李雪一聽又要負責,又開始不爭氣的抽噎起來。

“哭哭哭。就知道哭,趕緊走吧。”護士說完把李雪拉出了病房,看著李雪抱著孩子的背影心裏也只能嘆息。

“哎,下次別讓她進來了,裏面的人咱惹不起,有個還是律師。”小護士嘆了口氣和護士臺裏面的人交代完又去了別的病房。

“幹爹。”鐘魚看著還在旁邊站著滿臉不悅的陳震,心裏有些愧疚,大家都在為自己奔波著。

“怎麽了?是哪裏不舒服嗎?”陳震聽到鐘魚喊自己,把手裏的果籃遞給了田凱,自己則走向了床邊,關切的看著鐘魚。

“我沒事,你那麽大歲數了,別老生氣,對身體不好。

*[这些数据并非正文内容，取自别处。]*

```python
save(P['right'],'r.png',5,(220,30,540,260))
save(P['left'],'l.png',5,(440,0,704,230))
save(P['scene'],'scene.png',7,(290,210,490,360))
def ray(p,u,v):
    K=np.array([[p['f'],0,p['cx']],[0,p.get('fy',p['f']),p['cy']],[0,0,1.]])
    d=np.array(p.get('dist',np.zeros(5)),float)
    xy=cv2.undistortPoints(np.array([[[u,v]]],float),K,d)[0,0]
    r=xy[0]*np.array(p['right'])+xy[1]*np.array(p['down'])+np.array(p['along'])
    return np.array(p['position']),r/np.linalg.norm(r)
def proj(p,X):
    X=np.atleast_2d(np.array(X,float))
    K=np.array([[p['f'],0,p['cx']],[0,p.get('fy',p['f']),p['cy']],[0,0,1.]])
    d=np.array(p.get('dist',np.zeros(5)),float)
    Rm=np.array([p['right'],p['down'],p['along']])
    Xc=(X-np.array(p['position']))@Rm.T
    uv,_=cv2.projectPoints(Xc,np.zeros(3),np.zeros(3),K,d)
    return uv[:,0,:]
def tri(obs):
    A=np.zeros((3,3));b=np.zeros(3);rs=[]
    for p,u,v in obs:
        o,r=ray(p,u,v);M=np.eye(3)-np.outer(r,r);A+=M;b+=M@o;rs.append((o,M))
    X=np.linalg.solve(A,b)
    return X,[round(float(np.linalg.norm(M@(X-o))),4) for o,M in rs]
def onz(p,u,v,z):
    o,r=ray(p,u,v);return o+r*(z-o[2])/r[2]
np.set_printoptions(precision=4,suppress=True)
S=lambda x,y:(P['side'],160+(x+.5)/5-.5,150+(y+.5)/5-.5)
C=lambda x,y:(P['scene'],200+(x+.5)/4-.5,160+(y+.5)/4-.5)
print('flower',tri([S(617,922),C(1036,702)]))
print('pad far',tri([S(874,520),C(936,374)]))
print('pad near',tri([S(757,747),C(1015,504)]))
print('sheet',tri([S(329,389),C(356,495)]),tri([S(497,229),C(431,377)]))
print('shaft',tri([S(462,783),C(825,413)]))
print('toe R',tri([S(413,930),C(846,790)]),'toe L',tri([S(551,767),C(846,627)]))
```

”鐘魚看著陳震有些憔悴的樣子,心裏更加愧疚。

“哈哈,哈哈哈哈,看到沒,看到沒。”聽到鐘魚這麽說,陳震跟著哈哈大笑“還得是閨女哦,會心疼人。”

鐘魚聽到這裏不好意思的垂下了頭,這老頭還是不累,還取笑自己。

何馳和田凱也跟著笑了起來,這丫頭應該沒大事,不然還有心思管別人。

“你和我閨女說說吧。”陳震把眼光投向田凱,示意他和鐘魚交代一下事情的進展。

“你們都坐,別站著了,怪嚇人的。”鐘魚的聽到事情有了進展擡起頭,看到幾個人都圍著床邊站著像是在圍觀自己,頓感一陣尷尬。

聽到這句話幾個人跟著又是一笑,就連何馳也感覺心情莫名好了起來。

陳震跟著坐在了床邊的沙發上,何馳也後退兩步坐在了陳震旁邊的位置。

田凱看了看,就倆沙發,得了,自己還是獨奏吧,想到這裏繞過床位,把果籃放在了沙發旁邊的小茶幾上。

“首先馬兆那邊給200萬作為你的損失,有100萬是以甲方名義對你的補償,另外100萬是馬兆個人對你的無償饋贈。”

田凱說完看了看何馳和陳震,見他們神色正常,從床位的隨身包裏取出兩頁紙遞給鐘魚。